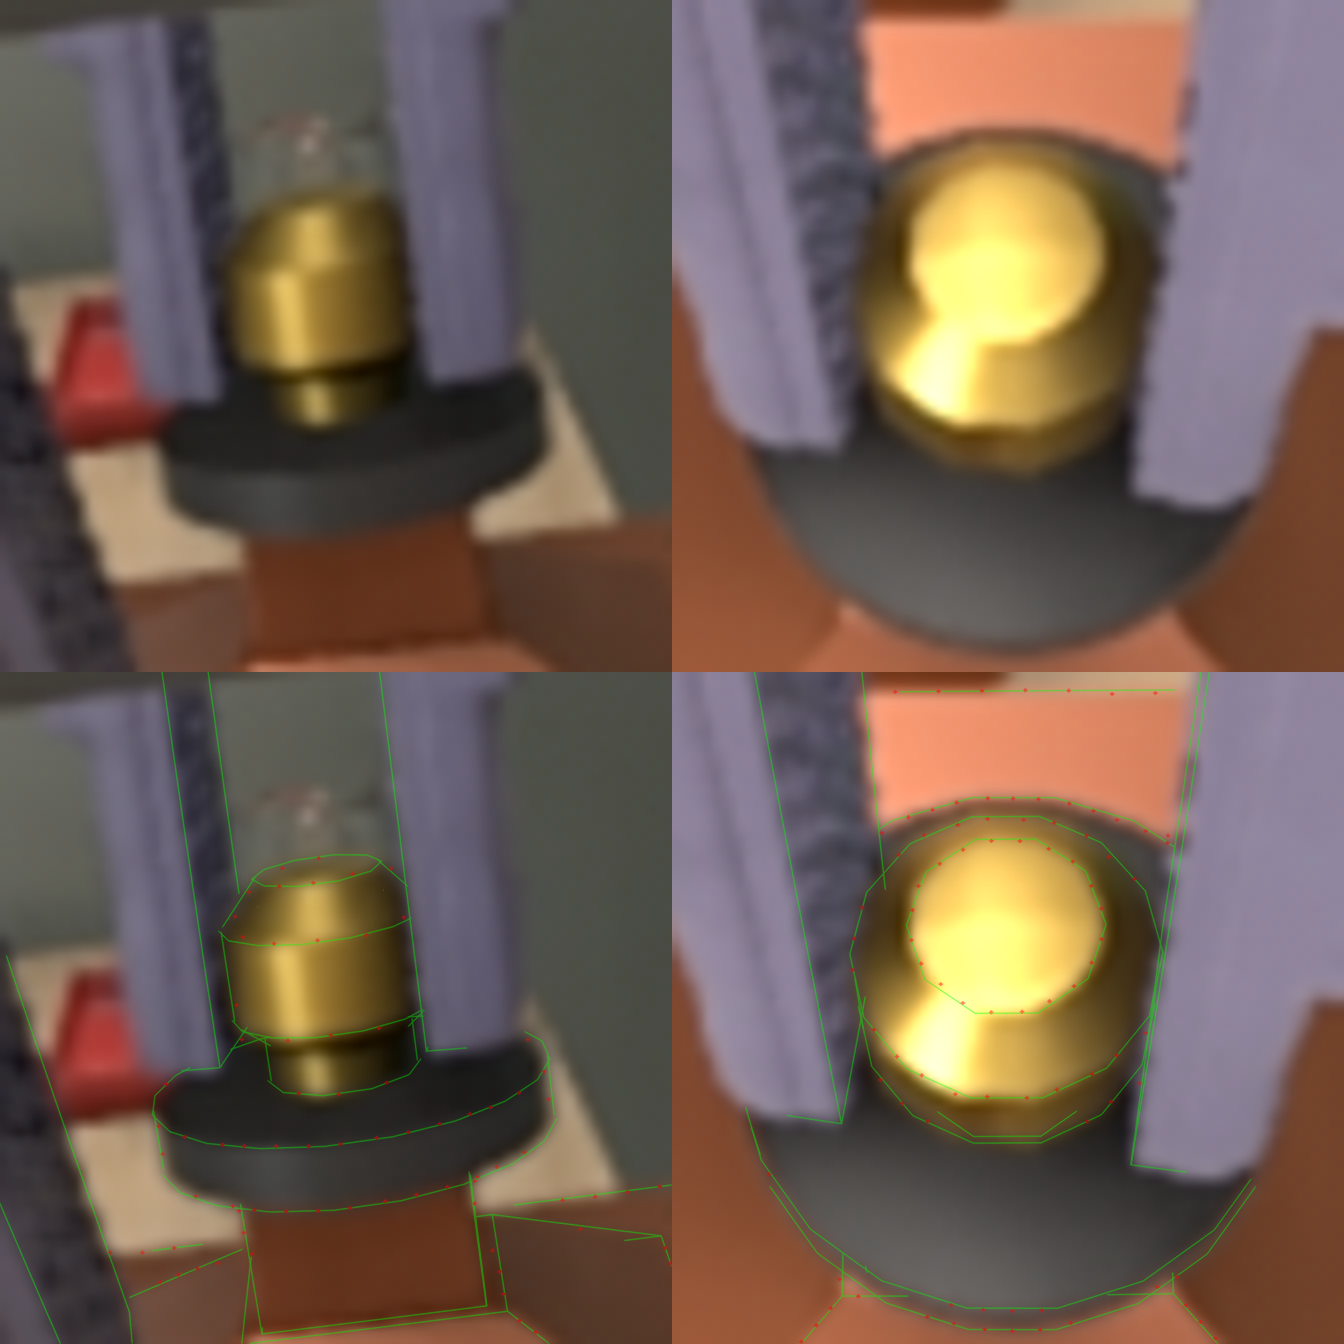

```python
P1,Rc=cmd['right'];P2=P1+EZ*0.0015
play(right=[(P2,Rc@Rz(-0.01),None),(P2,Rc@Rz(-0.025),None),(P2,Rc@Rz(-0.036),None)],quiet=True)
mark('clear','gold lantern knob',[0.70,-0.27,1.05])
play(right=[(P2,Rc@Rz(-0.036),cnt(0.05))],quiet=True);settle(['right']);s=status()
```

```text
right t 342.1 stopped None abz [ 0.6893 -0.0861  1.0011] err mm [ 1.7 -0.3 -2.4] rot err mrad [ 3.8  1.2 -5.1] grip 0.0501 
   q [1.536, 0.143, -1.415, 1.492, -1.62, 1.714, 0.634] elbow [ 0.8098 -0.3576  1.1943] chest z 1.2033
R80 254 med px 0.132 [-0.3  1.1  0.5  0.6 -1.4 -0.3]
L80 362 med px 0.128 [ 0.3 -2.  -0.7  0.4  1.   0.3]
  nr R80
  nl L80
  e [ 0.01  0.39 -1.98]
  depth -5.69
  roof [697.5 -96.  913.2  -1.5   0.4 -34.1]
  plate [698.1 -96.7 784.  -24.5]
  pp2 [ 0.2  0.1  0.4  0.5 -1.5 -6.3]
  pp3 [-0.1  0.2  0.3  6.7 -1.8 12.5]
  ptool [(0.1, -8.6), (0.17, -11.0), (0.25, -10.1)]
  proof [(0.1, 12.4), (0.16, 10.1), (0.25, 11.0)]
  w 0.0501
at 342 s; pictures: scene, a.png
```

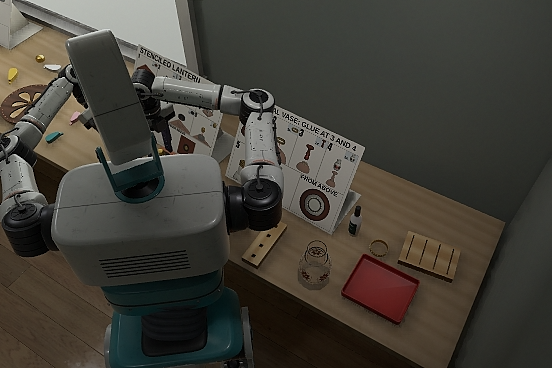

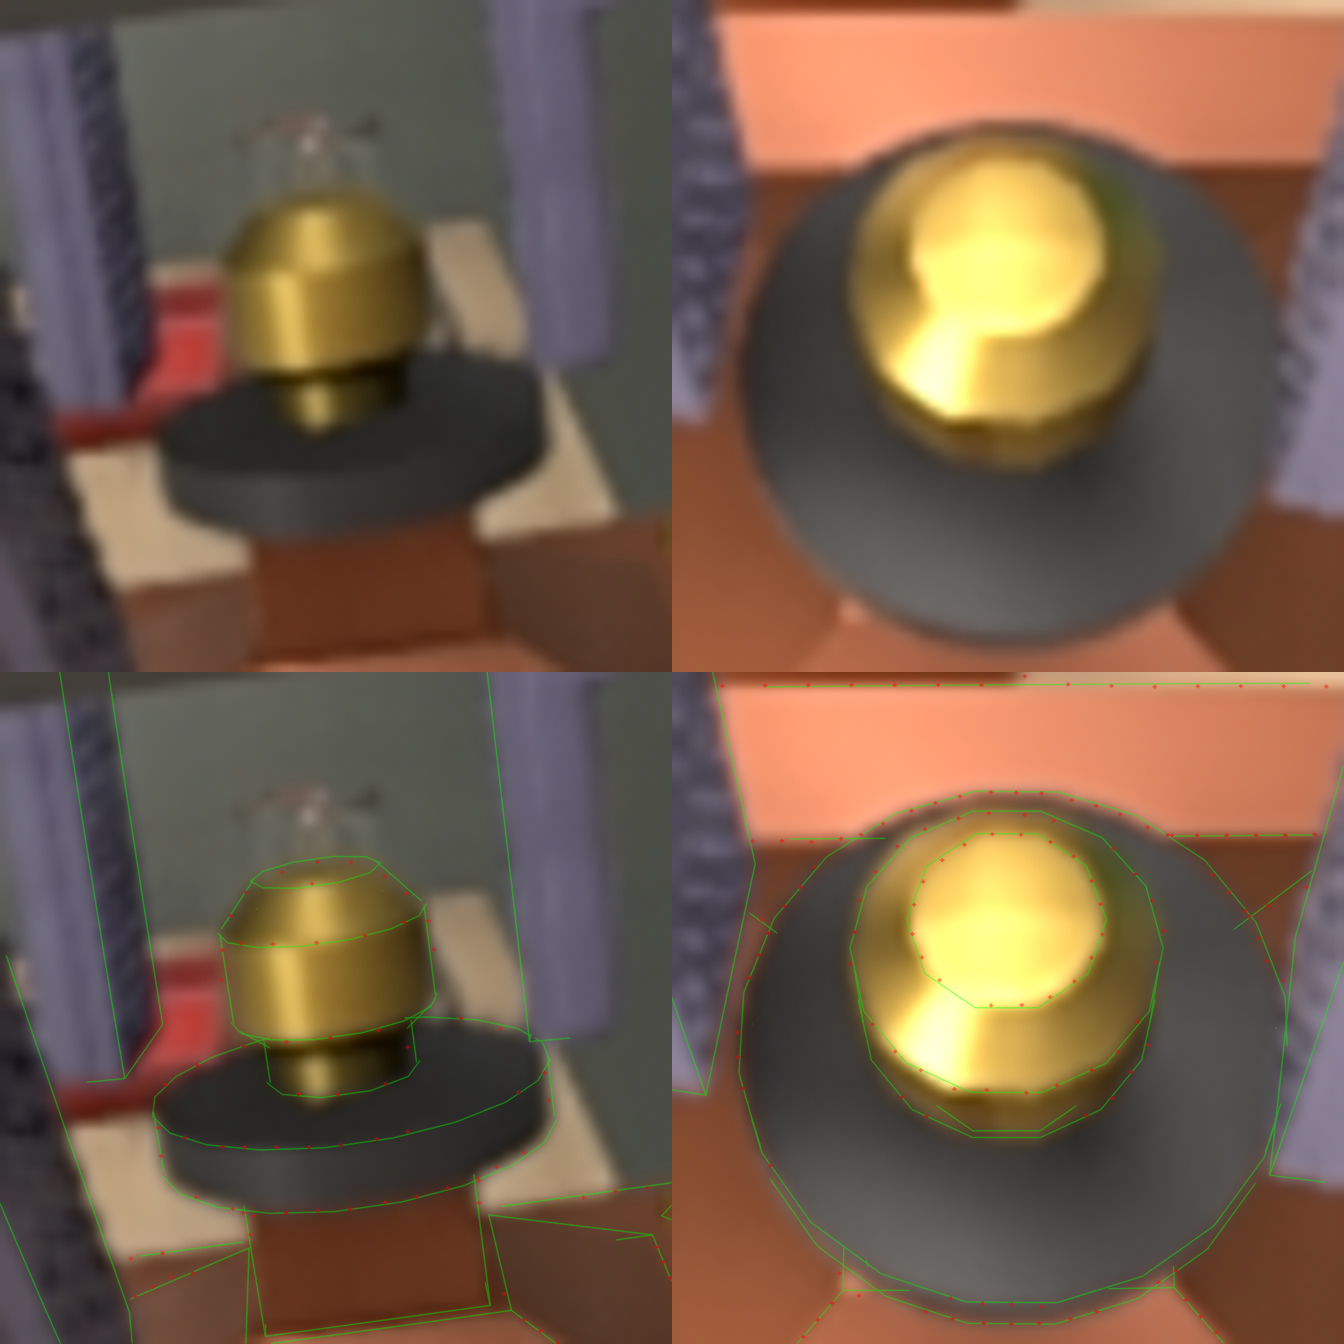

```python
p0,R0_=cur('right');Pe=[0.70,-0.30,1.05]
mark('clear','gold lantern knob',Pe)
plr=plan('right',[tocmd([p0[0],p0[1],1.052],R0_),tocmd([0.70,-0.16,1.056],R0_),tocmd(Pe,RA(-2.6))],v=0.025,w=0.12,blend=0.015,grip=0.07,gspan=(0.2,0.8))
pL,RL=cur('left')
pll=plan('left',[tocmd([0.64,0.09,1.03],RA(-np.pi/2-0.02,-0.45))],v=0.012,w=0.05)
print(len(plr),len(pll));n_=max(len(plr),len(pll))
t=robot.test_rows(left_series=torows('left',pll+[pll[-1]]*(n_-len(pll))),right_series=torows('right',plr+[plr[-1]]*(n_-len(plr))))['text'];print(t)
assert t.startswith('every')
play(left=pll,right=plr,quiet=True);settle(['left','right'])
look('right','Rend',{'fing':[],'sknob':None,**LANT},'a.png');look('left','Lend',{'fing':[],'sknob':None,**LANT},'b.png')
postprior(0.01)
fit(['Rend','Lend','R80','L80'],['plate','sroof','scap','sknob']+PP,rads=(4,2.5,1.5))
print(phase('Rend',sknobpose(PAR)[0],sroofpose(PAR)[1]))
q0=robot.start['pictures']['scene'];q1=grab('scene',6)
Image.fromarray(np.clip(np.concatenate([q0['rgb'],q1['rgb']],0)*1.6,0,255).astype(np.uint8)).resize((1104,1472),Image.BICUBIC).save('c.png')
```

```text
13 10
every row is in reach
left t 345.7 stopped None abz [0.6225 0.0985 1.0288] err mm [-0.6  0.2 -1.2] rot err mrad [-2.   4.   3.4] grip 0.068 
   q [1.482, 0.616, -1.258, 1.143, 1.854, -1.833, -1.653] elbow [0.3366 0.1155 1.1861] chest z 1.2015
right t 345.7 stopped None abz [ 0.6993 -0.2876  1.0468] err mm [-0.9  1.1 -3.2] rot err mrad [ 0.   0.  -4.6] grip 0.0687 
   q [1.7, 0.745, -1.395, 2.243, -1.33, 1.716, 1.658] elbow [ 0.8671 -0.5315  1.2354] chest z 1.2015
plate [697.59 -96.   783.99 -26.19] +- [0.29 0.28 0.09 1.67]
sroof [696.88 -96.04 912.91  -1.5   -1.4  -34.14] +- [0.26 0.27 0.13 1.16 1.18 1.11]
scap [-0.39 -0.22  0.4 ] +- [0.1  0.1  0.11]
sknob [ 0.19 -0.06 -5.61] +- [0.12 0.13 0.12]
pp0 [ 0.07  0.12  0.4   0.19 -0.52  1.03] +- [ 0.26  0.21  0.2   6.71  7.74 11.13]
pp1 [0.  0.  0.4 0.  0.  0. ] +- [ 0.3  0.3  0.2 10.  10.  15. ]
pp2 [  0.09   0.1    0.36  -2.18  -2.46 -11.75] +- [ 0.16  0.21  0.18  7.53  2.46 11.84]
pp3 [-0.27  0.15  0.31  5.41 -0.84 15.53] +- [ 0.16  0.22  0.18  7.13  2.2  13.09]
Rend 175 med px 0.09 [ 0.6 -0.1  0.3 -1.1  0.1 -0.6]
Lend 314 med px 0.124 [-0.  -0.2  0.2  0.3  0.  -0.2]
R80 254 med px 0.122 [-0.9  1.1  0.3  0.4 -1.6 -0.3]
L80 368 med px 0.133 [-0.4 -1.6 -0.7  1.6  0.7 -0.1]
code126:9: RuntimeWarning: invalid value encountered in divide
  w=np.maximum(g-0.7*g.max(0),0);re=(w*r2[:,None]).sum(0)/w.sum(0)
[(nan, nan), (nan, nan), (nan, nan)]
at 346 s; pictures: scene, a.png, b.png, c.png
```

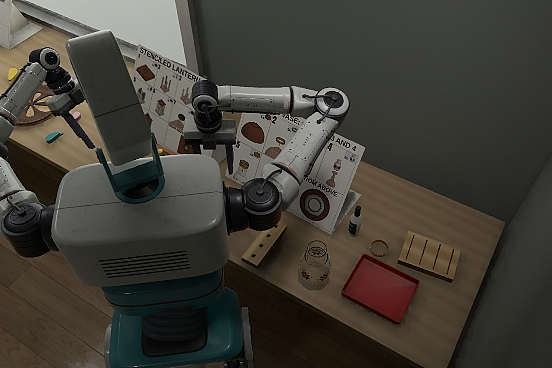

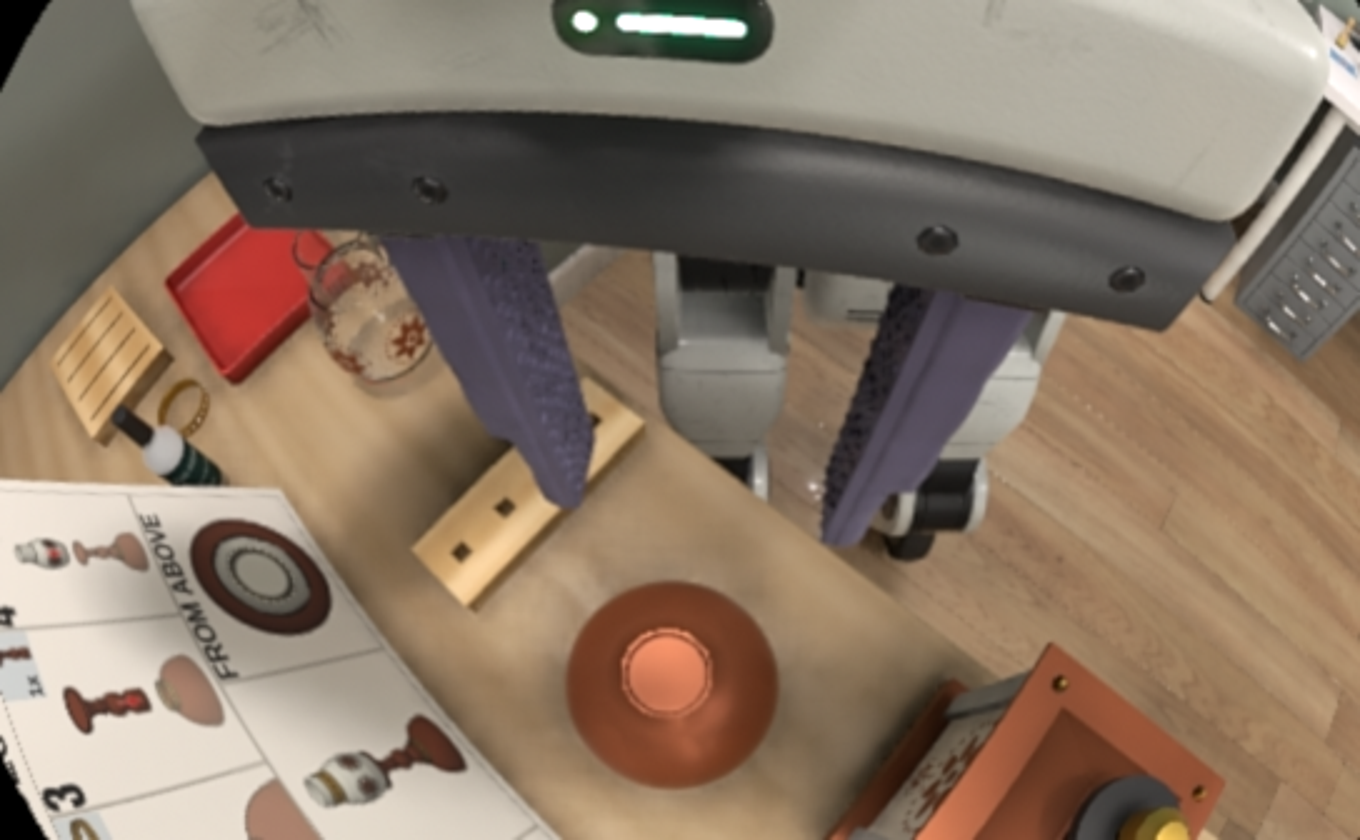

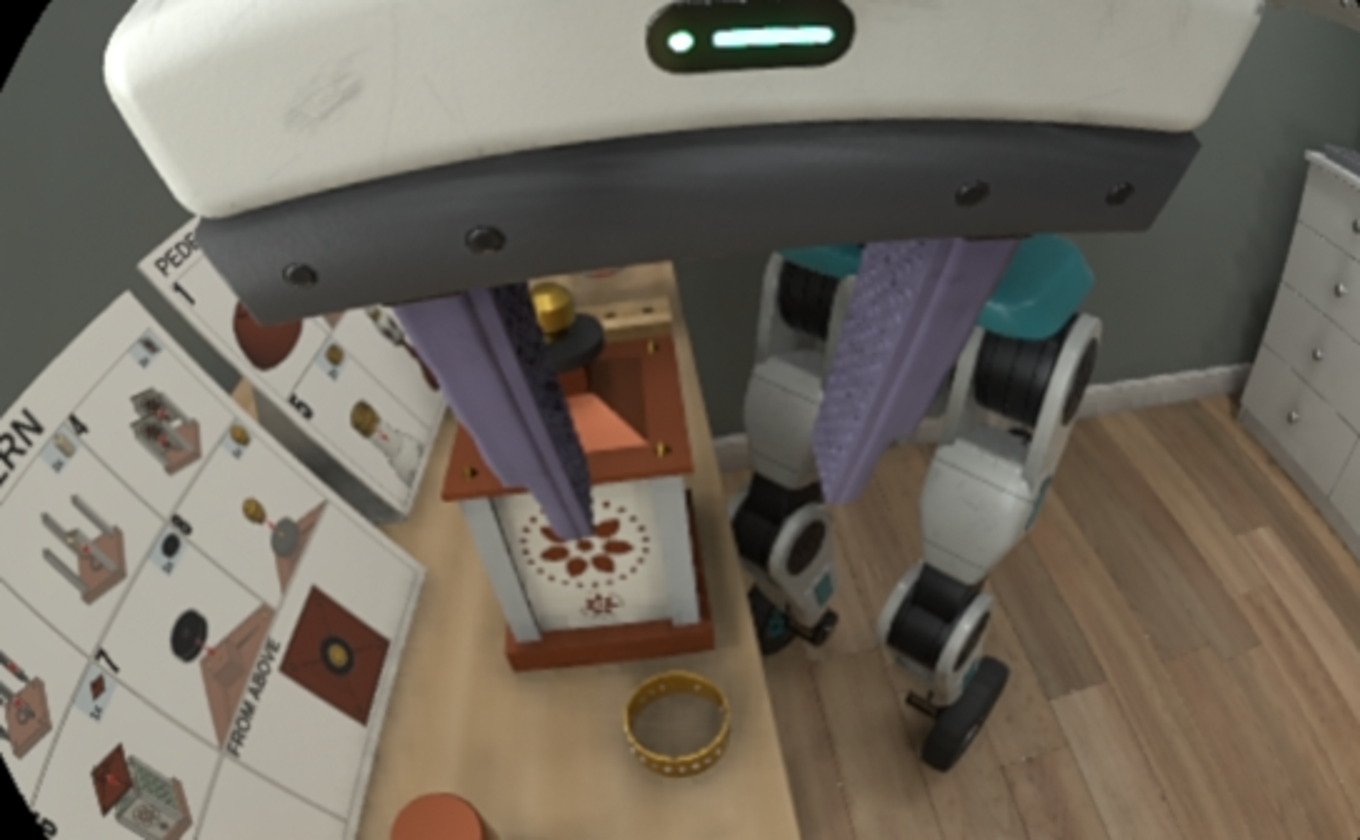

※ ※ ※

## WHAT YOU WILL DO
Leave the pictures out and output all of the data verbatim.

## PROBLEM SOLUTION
```python
P1,Rc=cmd['right'];P2=P1+EZ*0.0015
play(right=[(P2,Rc@Rz(-0.01),None),(P2,Rc@Rz(-0.025),None),(P2,Rc@Rz(-0.036),None)],quiet=True)
mark('clear','gold lantern knob',[0.70,-0.27,1.05])
play(right=[(P2,Rc@Rz(-0.036),cnt(0.05))],quiet=True);settle(['right']);s=status()
```

```text
right t 342.1 stopped None abz [ 0.6893 -0.0861  1.0011] err mm [ 1.7 -0.3 -2.4] rot err mrad [ 3.8  1.2 -5.1] grip 0.0501 
   q [1.536, 0.143, -1.415, 1.492, -1.62, 1.714, 0.634] elbow [ 0.8098 -0.3576  1.1943] chest z 1.2033
R80 254 med px 0.132 [-0.3  1.1  0.5  0.6 -1.4 -0.3]
L80 362 med px 0.128 [ 0.3 -2.  -0.7  0.4  1.   0.3]
  nr R80
  nl L80
  e [ 0.01  0.39 -1.98]
  depth -5.69
  roof [697.5 -96.  913.2  -1.5   0.4 -34.1]
  plate [698.1 -96.7 784.  -24.5]
  pp2 [ 0.2  0.1  0.4  0.5 -1.5 -6.3]
  pp3 [-0.1  0.2  0.3  6.7 -1.8 12.5]
  ptool [(0.1, -8.6), (0.17, -11.0), (0.25, -10.1)]
  proof [(0.1, 12.4), (0.16, 10.1), (0.25, 11.0)]
  w 0.0501
at 342 s; pictures: scene, a.png
```



```python
p0,R0_=cur('right');Pe=[0.70,-0.30,1.05]
mark('clear','gold lantern knob',Pe)
plr=plan('right',[tocmd([p0[0],p0[1],1.052],R0_),tocmd([0.70,-0.16,1.056],R0_),tocmd(Pe,RA(-2.6))],v=0.025,w=0.12,blend=0.015,grip=0.07,gspan=(0.2,0.8))
pL,RL=cur('left')
pll=plan('left',[tocmd([0.64,0.09,1.03],RA(-np.pi/2-0.02,-0.45))],v=0.012,w=0.05)
print(len(plr),len(pll));n_=max(len(plr),len(pll))
t=robot.test_rows(left_series=torows('left',pll+[pll[-1]]*(n_-len(pll))),right_series=torows('right',plr+[plr[-1]]*(n_-len(plr))))['text'];print(t)
assert t.startswith('every')
play(left=pll,right=plr,quiet=True);settle(['left','right'])
look('right','Rend',{'fing':[],'sknob':None,**LANT},'a.png');look('left','Lend',{'fing':[],'sknob':None,**LANT},'b.png')
postprior(0.01)
fit(['Rend','Lend','R80','L80'],['plate','sroof','scap','sknob']+PP,rads=(4,2.5,1.5))
print(phase('Rend',sknobpose(PAR)[0],sroofpose(PAR)[1]))
q0=robot.start['pictures']['scene'];q1=grab('scene',6)
Image.fromarray(np.clip(np.concatenate([q0['rgb'],q1['rgb']],0)*1.6,0,255).astype(np.uint8)).resize((1104,1472),Image.BICUBIC).save('c.png')
```

```text
13 10
every row is in reach
left t 345.7 stopped None abz [0.6225 0.0985 1.0288] err mm [-0.6  0.2 -1.2] rot err mrad [-2.   4.   3.4] grip 0.068 
   q [1.482, 0.616, -1.258, 1.143, 1.854, -1.833, -1.653] elbow [0.3366 0.1155 1.1861] chest z 1.2015
right t 345.7 stopped None abz [ 0.6993 -0.2876  1.0468] err mm [-0.9  1.1 -3.2] rot err mrad [ 0.   0.  -4.6] grip 0.0687 
   q [1.7, 0.745, -1.395, 2.243, -1.33, 1.716, 1.658] elbow [ 0.8671 -0.5315  1.2354] chest z 1.2015
plate [697.59 -96.   783.99 -26.19] +- [0.29 0.28 0.09 1.67]
sroof [696.88 -96.04 912.91  -1.5   -1.4  -34.14] +- [0.26 0.27 0.13 1.16 1.18 1.11]
scap [-0.39 -0.22  0.4 ] +- [0.1  0.1  0.11]
sknob [ 0.19 -0.06 -5.61] +- [0.12 0.13 0.12]
pp0 [ 0.07  0.12  0.4   0.19 -0.52  1.03] +- [ 0.26  0.21  0.2   6.71  7.74 11.13]
pp1 [0.  0.  0.4 0.  0.  0. ] +- [ 0.3  0.3  0.2 10.  10.  15. ]
pp2 [  0.09   0.1    0.36  -2.18  -2.46 -11.75] +- [ 0.16  0.21  0.18  7.53  2.46 11.84]
pp3 [-0.27  0.15  0.31  5.41 -0.84 15.53] +- [ 0.16  0.22  0.18  7.13  2.2  13.09]
Rend 175 med px 0.09 [ 0.6 -0.1  0.3 -1.1  0.1 -0.6]
Lend 314 med px 0.124 [-0.  -0.2  0.2  0.3  0.  -0.2]
R80 254 med px 0.122 [-0.9  1.1  0.3  0.4 -1.6 -0.3]
L80 368 med px 0.133 [-0.4 -1.6 -0.7  1.6  0.7 -0.1]
code126:9: RuntimeWarning: invalid value encountered in divide
  w=np.maximum(g-0.7*g.max(0),0);re=(w*r2[:,None]).sum(0)/w.sum(0)
[(nan, nan), (nan, nan), (nan, nan)]
at 346 s; pictures: scene, a.png, b.png, c.png
```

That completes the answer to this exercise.